Looking to revamp your skin routine for summer? Start with sunscreen, the holy grail product of the season.
Sunscreen should be worn by everyone over the age of 6 months, every day — especially in the summer. Increased exposure to the sun can cause unpleasant signs of early aging, such as wrinkles and sunspots.
It can also lead to skin cancer.
“Sunscreen’s going to really protect those harmful rays from affecting your skin and possibly causing predisposition to skin cancer in your future,” said Nicole Pink, DNP, APRN, CNP, a dermatology specialist at the Sanford Bemidji 1611 Anne St. Clinic in Bemidji, Minnesota.
Here’s what to know about choosing a sunscreen from Sanford Health skin care experts.
How to choose a sunscreen
When looking for sunscreen, reach for one with a sun protection factor (SPF) of 30 or greater.
“They do go all the way up to 100 SPF, but in reality, 30 SPF is all a person needs to protect their skin from those harmful rays,” said Dr. Pink.
Dr. Pink and Tania Gonzalez Santiago, M.D., recommend finding a broad-spectrum sunscreen. “Those sunscreens will block both UVA and UVB rays,” said Dr.
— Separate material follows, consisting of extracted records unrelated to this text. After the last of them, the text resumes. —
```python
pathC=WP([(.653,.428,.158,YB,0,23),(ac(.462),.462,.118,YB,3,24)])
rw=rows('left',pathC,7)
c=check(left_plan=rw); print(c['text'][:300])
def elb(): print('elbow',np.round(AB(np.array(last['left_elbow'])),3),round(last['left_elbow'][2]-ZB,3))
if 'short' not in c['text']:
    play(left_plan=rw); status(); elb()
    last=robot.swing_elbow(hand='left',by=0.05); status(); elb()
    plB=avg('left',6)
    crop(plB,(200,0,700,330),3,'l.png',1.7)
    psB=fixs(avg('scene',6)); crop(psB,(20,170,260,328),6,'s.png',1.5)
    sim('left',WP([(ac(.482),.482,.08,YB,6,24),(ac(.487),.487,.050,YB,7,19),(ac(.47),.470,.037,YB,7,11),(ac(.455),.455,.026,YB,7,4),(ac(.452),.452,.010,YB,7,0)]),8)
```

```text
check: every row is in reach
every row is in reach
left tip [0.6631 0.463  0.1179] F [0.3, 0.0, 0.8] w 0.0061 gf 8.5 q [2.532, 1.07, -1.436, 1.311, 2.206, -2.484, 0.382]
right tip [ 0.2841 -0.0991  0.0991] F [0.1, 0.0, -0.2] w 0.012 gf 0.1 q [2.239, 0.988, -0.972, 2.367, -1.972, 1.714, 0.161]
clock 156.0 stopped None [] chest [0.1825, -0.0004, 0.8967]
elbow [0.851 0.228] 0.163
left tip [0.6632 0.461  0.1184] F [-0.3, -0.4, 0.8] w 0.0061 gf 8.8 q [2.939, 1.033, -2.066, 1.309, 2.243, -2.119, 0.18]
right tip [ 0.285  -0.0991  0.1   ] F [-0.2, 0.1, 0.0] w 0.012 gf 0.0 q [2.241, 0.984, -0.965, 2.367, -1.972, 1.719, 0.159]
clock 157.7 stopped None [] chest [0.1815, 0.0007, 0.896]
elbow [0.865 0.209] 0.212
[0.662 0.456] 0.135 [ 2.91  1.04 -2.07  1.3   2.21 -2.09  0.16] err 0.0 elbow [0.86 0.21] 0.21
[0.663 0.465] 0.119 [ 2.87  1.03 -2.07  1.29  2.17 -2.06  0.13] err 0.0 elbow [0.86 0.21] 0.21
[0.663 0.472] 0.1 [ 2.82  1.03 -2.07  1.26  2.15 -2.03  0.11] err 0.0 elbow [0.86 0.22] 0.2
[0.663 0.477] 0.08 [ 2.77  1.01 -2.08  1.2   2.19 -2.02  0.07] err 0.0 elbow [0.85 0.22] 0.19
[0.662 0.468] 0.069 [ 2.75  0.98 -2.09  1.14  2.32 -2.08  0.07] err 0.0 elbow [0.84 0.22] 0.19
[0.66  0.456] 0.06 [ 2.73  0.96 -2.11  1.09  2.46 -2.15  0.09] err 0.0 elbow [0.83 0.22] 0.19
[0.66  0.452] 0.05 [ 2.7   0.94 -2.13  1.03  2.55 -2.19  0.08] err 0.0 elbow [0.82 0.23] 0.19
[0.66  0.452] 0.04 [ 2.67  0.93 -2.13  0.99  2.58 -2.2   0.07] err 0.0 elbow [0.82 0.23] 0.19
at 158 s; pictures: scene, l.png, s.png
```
Gonzalez Santiago, a dermatologist at Sanford Dermatology and Laser Clinic in Fargo, North Dakota.
Ingredients in sunscreen can also affect how long it takes the product to become effective.
Sunscreens with zinc oxide or titanium dioxide work immediately after application, while spray sunscreens that contain oxybenzone and avobenzone need to be applied 30 minutes prior to sun exposure.
For patients who prefer the spray, Dr. Gonzalez Santiago says to make sure to rub it in after applying.
“Some people don’t know that there’s no way a spray can cover you well if you don’t smear it on the skin,” she said.
That’s why Dr. Pink prefers to have patients use a topical lotion if possible.
“I have seen so many instances where patients have used the spray and they miss spots because it’s windy or they’re outside on the lake. Then they end up with this really goofy looking sunburn that’s got patches and blotchy spots.”
Sunscreen and your skin care routine
Once deciding on a sunscreen, make it a part of your daily routine. A basic routine should consist of washing your face, moisturizing, and applying sunscreen — in that order.
“The very last product to ever be applied should always be the sunscreen, because you want to make sure that that’s on the top layer of the skin,” Dr. Pink said.
She suggests getting a dual sunscreen-moisturizer: “That way it’s all in one product and you don’t have to worry about another product to apply.”
To be fully effective, sunscreen should be reapplied every two hours. Remembering to reapply can be difficult, even for dermatologists.
“The biggest misconception or problem that people have that can cause burning is they forget to reapply or they extend the time in which they reapply,” Dr. Pink said.
Other ways to protect from sun
Sunscreen isn’t the only way to protect from the sun. Jocelyn Frohm, M.D., practices dermatology at Sanford Dermatology Clinic in Sioux Falls, South Dakota. She says it’s important to use other methods of sun protection in addition to sunscreen.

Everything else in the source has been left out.